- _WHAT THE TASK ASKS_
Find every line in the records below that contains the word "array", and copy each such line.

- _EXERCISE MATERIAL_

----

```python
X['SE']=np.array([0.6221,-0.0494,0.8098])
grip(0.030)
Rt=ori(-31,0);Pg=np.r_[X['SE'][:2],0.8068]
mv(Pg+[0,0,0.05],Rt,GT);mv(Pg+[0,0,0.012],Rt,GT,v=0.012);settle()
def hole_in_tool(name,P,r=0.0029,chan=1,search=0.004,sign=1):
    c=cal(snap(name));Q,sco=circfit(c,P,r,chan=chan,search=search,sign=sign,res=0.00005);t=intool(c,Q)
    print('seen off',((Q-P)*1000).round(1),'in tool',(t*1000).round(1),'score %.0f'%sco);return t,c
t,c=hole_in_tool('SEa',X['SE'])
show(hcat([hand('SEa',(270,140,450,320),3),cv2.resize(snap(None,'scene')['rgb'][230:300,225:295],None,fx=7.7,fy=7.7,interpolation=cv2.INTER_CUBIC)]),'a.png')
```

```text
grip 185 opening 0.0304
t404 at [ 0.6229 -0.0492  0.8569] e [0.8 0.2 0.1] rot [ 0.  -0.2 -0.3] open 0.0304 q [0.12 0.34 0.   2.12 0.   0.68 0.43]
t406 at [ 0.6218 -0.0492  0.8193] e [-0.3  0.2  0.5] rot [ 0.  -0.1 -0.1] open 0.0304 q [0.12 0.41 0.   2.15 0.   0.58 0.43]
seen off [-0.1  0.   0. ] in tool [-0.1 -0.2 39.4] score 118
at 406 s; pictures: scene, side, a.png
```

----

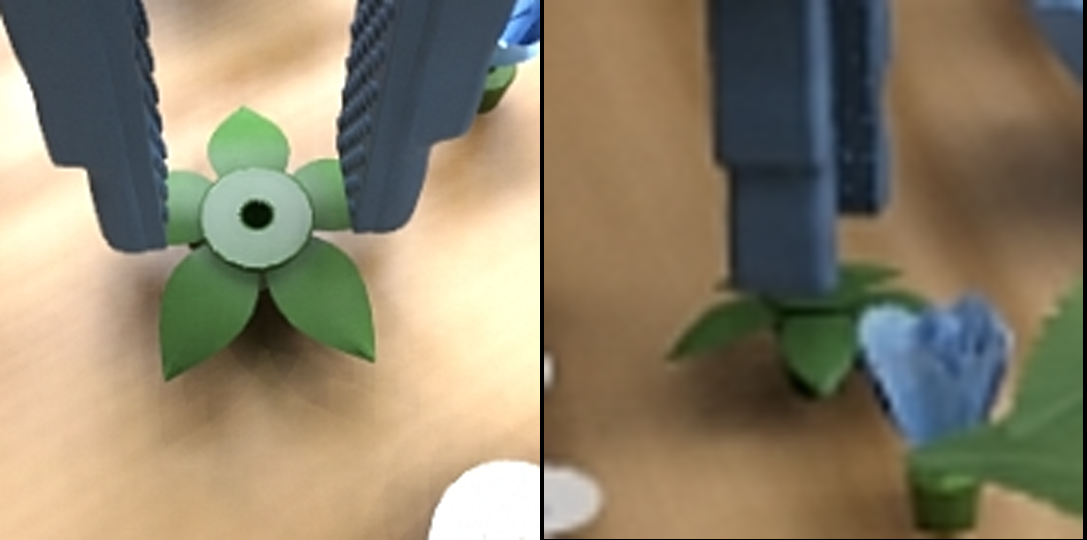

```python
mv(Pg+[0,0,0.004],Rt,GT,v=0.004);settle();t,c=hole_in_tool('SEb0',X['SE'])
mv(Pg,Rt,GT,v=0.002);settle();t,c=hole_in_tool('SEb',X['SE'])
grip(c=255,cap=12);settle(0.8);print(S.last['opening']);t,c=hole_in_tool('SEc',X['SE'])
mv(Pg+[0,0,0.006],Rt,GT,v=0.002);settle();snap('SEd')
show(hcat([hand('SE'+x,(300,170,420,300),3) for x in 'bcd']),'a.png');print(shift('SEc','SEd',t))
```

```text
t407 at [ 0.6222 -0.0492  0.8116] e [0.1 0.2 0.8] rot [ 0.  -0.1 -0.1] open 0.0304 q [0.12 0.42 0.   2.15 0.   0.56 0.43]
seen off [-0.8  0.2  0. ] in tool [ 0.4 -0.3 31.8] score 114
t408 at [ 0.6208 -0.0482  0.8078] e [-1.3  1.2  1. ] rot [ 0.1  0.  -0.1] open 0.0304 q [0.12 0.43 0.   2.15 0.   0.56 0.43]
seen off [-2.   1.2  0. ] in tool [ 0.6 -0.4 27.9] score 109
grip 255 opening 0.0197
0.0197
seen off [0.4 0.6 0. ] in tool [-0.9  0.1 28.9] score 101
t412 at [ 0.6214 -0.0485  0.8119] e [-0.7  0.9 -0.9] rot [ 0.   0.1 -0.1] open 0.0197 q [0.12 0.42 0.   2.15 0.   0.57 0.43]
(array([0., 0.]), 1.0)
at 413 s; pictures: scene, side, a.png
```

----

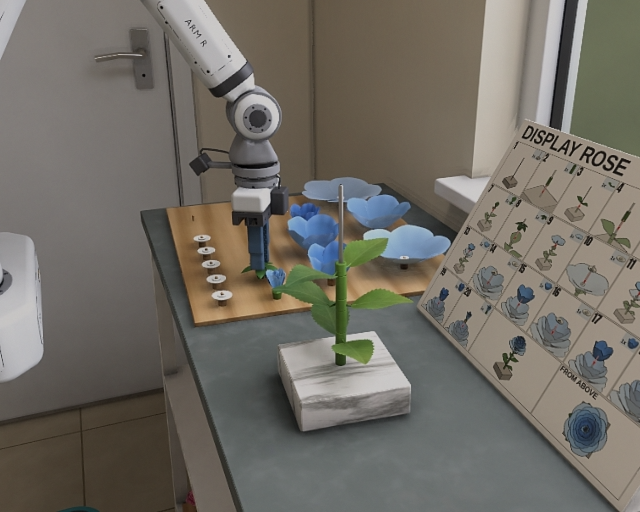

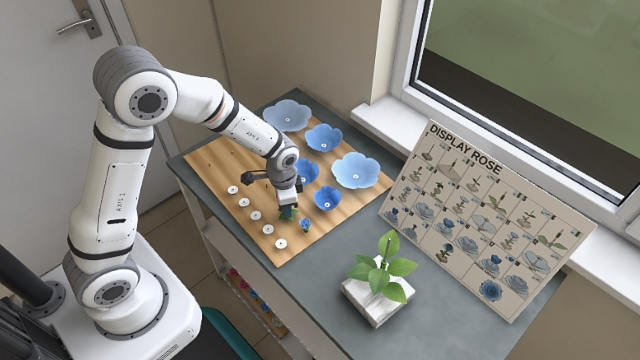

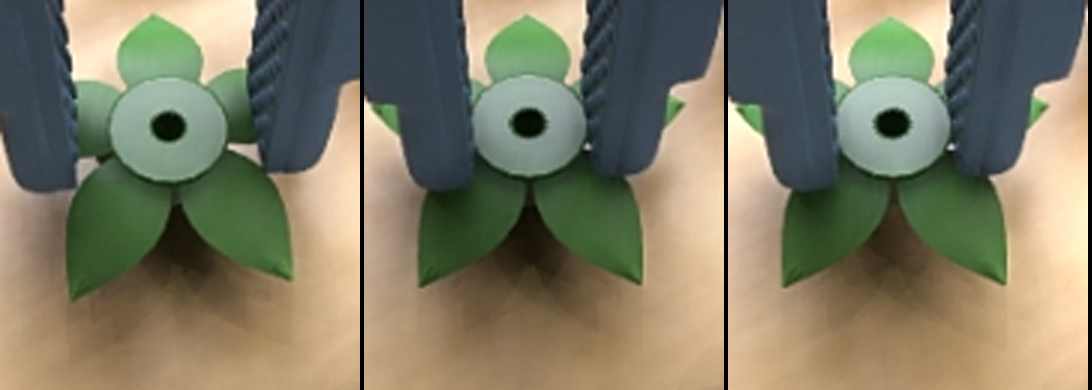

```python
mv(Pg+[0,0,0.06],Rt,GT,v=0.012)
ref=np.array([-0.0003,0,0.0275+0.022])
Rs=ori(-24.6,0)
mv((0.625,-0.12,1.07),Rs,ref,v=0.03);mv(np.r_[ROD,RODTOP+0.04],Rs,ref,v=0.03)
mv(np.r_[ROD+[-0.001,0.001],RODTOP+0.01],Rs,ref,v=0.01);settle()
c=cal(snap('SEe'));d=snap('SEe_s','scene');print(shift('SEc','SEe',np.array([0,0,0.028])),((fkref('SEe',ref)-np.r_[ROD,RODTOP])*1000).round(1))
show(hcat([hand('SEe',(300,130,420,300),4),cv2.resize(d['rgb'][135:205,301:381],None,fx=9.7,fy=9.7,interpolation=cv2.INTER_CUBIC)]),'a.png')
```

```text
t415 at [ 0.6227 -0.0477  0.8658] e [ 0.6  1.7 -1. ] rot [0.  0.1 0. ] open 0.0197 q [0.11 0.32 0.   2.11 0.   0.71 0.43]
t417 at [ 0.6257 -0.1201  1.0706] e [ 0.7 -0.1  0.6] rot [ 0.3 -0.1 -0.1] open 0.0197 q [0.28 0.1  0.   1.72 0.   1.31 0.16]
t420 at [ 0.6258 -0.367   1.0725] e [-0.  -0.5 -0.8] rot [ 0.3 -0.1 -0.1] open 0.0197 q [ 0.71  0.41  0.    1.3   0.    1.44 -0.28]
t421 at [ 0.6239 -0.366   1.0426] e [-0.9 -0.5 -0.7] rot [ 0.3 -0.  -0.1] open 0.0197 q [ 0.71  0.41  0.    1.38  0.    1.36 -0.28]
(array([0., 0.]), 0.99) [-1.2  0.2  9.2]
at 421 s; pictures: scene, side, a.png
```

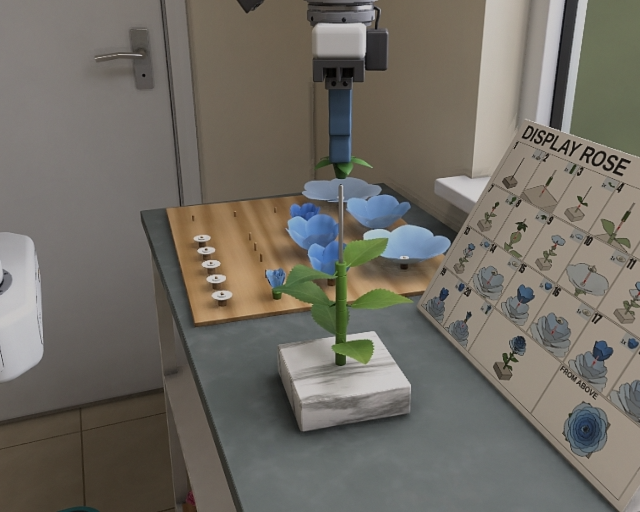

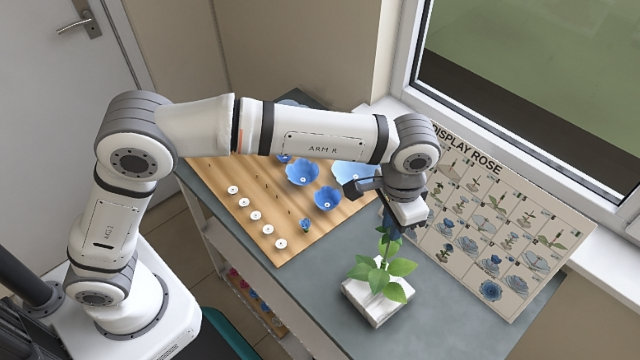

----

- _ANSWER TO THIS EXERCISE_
X['SE']=np.array([0.6221,-0.0494,0.8098])
(array([0., 0.]), 1.0)
ref=np.array([-0.0003,0,0.0275+0.022])
c=cal(snap('SEe'));d=snap('SEe_s','scene');print(shift('SEc','SEe',np.array([0,0,0.028])),((fkref('SEe',ref)-np.r_[ROD,RODTOP])*1000).round(1))
(array([0., 0.]), 0.99) [-1.2  0.2  9.2]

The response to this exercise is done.